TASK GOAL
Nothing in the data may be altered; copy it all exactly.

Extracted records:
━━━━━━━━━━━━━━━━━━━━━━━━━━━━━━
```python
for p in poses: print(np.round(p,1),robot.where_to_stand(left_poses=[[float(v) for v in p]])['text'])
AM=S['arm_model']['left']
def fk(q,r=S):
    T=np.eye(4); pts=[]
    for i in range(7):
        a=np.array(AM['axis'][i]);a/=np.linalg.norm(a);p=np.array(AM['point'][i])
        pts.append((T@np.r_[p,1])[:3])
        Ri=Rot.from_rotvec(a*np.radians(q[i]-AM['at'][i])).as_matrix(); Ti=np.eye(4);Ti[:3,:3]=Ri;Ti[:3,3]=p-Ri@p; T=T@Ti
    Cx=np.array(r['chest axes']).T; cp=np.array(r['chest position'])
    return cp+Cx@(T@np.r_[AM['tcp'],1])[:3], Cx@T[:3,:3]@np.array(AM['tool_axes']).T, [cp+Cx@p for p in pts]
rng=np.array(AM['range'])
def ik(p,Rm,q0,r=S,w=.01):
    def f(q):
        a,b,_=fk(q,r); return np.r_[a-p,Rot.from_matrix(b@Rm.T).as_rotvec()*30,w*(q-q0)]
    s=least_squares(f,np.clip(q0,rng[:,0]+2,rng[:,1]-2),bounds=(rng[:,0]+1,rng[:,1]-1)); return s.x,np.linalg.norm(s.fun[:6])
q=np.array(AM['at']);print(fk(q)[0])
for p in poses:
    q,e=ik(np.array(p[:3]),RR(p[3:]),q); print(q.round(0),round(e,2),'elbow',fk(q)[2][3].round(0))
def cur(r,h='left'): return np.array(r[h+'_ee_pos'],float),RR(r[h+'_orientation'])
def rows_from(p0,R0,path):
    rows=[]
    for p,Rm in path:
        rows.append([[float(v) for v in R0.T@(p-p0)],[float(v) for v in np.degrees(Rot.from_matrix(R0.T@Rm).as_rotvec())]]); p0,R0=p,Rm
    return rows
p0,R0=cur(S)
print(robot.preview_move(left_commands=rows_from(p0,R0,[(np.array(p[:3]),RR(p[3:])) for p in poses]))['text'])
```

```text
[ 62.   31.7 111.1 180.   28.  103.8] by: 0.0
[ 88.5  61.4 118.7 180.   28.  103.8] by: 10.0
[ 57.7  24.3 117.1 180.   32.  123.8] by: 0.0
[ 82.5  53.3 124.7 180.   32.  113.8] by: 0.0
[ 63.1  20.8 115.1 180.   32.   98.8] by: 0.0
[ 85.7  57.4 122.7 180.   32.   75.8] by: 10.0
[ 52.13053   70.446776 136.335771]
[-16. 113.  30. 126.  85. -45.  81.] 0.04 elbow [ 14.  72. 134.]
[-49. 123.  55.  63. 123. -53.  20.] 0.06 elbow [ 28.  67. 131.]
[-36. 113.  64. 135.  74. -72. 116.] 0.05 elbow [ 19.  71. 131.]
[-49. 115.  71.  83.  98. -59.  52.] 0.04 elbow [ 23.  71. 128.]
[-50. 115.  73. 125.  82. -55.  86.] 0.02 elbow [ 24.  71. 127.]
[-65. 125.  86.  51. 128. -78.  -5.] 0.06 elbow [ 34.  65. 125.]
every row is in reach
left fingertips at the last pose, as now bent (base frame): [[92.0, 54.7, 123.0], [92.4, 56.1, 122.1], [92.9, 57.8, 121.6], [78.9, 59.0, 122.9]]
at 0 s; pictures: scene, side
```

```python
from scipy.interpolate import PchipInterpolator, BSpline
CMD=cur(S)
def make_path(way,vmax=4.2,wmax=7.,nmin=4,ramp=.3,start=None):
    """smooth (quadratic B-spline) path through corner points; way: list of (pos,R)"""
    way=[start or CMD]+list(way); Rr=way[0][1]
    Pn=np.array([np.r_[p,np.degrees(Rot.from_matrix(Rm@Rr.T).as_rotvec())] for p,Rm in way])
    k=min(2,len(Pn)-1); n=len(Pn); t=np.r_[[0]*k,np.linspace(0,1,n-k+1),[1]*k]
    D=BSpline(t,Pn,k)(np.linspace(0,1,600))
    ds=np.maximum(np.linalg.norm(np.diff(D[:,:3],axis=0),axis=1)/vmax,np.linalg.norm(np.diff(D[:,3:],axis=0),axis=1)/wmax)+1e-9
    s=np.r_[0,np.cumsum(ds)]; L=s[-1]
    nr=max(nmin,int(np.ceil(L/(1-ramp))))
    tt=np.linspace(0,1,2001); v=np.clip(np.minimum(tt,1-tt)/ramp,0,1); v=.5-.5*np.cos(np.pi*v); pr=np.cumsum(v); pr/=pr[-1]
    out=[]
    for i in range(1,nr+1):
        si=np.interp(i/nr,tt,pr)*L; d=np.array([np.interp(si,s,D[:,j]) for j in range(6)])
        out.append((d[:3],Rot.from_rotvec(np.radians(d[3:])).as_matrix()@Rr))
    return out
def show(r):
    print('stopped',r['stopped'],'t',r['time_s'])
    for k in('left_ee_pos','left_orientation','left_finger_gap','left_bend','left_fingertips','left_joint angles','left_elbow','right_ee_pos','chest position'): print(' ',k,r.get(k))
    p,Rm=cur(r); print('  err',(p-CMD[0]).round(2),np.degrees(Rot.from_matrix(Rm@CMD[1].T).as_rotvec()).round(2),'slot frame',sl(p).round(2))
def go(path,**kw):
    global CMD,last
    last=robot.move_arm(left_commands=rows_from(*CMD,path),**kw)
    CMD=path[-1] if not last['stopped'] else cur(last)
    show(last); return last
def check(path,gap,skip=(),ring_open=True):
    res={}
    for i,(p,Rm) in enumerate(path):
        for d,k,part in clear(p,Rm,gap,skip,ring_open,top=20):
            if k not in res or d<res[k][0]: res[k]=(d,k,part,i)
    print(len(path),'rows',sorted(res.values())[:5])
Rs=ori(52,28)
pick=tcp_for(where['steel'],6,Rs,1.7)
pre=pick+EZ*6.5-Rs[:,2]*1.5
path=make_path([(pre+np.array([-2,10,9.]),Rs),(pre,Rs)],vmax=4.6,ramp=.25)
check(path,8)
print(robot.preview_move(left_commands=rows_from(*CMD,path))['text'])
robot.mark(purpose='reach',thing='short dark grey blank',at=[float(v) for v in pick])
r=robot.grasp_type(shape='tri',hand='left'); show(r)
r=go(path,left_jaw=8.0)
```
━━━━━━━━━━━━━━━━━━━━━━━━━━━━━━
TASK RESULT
```python
for p in poses: print(np.round(p,1),robot.where_to_stand(left_poses=[[float(v) for v in p]])['text'])
AM=S['arm_model']['left']
def fk(q,r=S):
    T=np.eye(4); pts=[]
    for i in range(7):
        a=np.array(AM['axis'][i]);a/=np.linalg.norm(a);p=np.array(AM['point'][i])
        pts.append((T@np.r_[p,1])[:3])
        Ri=Rot.from_rotvec(a*np.radians(q[i]-AM['at'][i])).as_matrix(); Ti=np.eye(4);Ti[:3,:3]=Ri;Ti[:3,3]=p-Ri@p; T=T@Ti
    Cx=np.array(r['chest axes']).T; cp=np.array(r['chest position'])
    return cp+Cx@(T@np.r_[AM['tcp'],1])[:3], Cx@T[:3,:3]@np.array(AM['tool_axes']).T, [cp+Cx@p for p in pts]
rng=np.array(AM['range'])
def ik(p,Rm,q0,r=S,w=.01):
    def f(q):
        a,b,_=fk(q,r); return np.r_[a-p,Rot.from_matrix(b@Rm.T).as_rotvec()*30,w*(q-q0)]
    s=least_squares(f,np.clip(q0,rng[:,0]+2,rng[:,1]-2),bounds=(rng[:,0]+1,rng[:,1]-1)); return s.x,np.linalg.norm(s.fun[:6])
q=np.array(AM['at']);print(fk(q)[0])
for p in poses:
    q,e=ik(np.array(p[:3]),RR(p[3:]),q); print(q.round(0),round(e,2),'elbow',fk(q)[2][3].round(0))
def cur(r,h='left'): return np.array(r[h+'_ee_pos'],float),RR(r[h+'_orientation'])
def rows_from(p0,R0,path):
    rows=[]
    for p,Rm in path:
        rows.append([[float(v) for v in R0.T@(p-p0)],[float(v) for v in np.degrees(Rot.from_matrix(R0.T@Rm).as_rotvec())]]); p0,R0=p,Rm
    return rows
p0,R0=cur(S)
print(robot.preview_move(left_commands=rows_from(p0,R0,[(np.array(p[:3]),RR(p[3:])) for p in poses]))['text'])
```

```text
[ 62.   31.7 111.1 180.   28.  103.8] by: 0.0
[ 88.5  61.4 118.7 180.   28.  103.8] by: 10.0
[ 57.7  24.3 117.1 180.   32.  123.8] by: 0.0
[ 82.5  53.3 124.7 180.   32.  113.8] by: 0.0
[ 63.1  20.8 115.1 180.   32.   98.8] by: 0.0
[ 85.7  57.4 122.7 180.   32.   75.8] by: 10.0
[ 52.13053   70.446776 136.335771]
[-16. 113.  30. 126.  85. -45.  81.] 0.04 elbow [ 14.  72. 134.]
[-49. 123.  55.  63. 123. -53.  20.] 0.06 elbow [ 28.  67. 131.]
[-36. 113.  64. 135.  74. -72. 116.] 0.05 elbow [ 19.  71. 131.]
[-49. 115.  71.  83.  98. -59.  52.] 0.04 elbow [ 23.  71. 128.]
[-50. 115.  73. 125.  82. -55.  86.] 0.02 elbow [ 24.  71. 127.]
[-65. 125.  86.  51. 128. -78.  -5.] 0.06 elbow [ 34.  65. 125.]
every row is in reach
left fingertips at the last pose, as now bent (base frame): [[92.0, 54.7, 123.0], [92.4, 56.1, 122.1], [92.9, 57.8, 121.6], [78.9, 59.0, 122.9]]
at 0 s; pictures: scene, side
```

```python
from scipy.interpolate import PchipInterpolator, BSpline
CMD=cur(S)
def make_path(way,vmax=4.2,wmax=7.,nmin=4,ramp=.3,start=None):
    """smooth (quadratic B-spline) path through corner points; way: list of (pos,R)"""
    way=[start or CMD]+list(way); Rr=way[0][1]
    Pn=np.array([np.r_[p,np.degrees(Rot.from_matrix(Rm@Rr.T).as_rotvec())] for p,Rm in way])
    k=min(2,len(Pn)-1); n=len(Pn); t=np.r_[[0]*k,np.linspace(0,1,n-k+1),[1]*k]
    D=BSpline(t,Pn,k)(np.linspace(0,1,600))
    ds=np.maximum(np.linalg.norm(np.diff(D[:,:3],axis=0),axis=1)/vmax,np.linalg.norm(np.diff(D[:,3:],axis=0),axis=1)/wmax)+1e-9
    s=np.r_[0,np.cumsum(ds)]; L=s[-1]
    nr=max(nmin,int(np.ceil(L/(1-ramp))))
    tt=np.linspace(0,1,2001); v=np.clip(np.minimum(tt,1-tt)/ramp,0,1); v=.5-.5*np.cos(np.pi*v); pr=np.cumsum(v); pr/=pr[-1]
    out=[]
    for i in range(1,nr+1):
        si=np.interp(i/nr,tt,pr)*L; d=np.array([np.interp(si,s,D[:,j]) for j in range(6)])
        out.append((d[:3],Rot.from_rotvec(np.radians(d[3:])).as_matrix()@Rr))
    return out
def show(r):
    print('stopped',r['stopped'],'t',r['time_s'])
    for k in('left_ee_pos','left_orientation','left_finger_gap','left_bend','left_fingertips','left_joint angles','left_elbow','right_ee_pos','chest position'): print(' ',k,r.get(k))
    p,Rm=cur(r); print('  err',(p-CMD[0]).round(2),np.degrees(Rot.from_matrix(Rm@CMD[1].T).as_rotvec()).round(2),'slot frame',sl(p).round(2))
def go(path,**kw):
    global CMD,last
    last=robot.move_arm(left_commands=rows_from(*CMD,path),**kw)
    CMD=path[-1] if not last['stopped'] else cur(last)
    show(last); return last
def check(path,gap,skip=(),ring_open=True):
    res={}
    for i,(p,Rm) in enumerate(path):
        for d,k,part in clear(p,Rm,gap,skip,ring_open,top=20):
            if k not in res or d<res[k][0]: res[k]=(d,k,part,i)
    print(len(path),'rows',sorted(res.values())[:5])
Rs=ori(52,28)
pick=tcp_for(where['steel'],6,Rs,1.7)
pre=pick+EZ*6.5-Rs[:,2]*1.5
path=make_path([(pre+np.array([-2,10,9.]),Rs),(pre,Rs)],vmax=4.6,ramp=.25)
check(path,8)
print(robot.preview_move(left_commands=rows_from(*CMD,path))['text'])
robot.mark(purpose='reach',thing='short dark grey blank',at=[float(v) for v in pick])
r=robot.grasp_type(shape='tri',hand='left'); show(r)
r=go(path,left_jaw=8.0)
```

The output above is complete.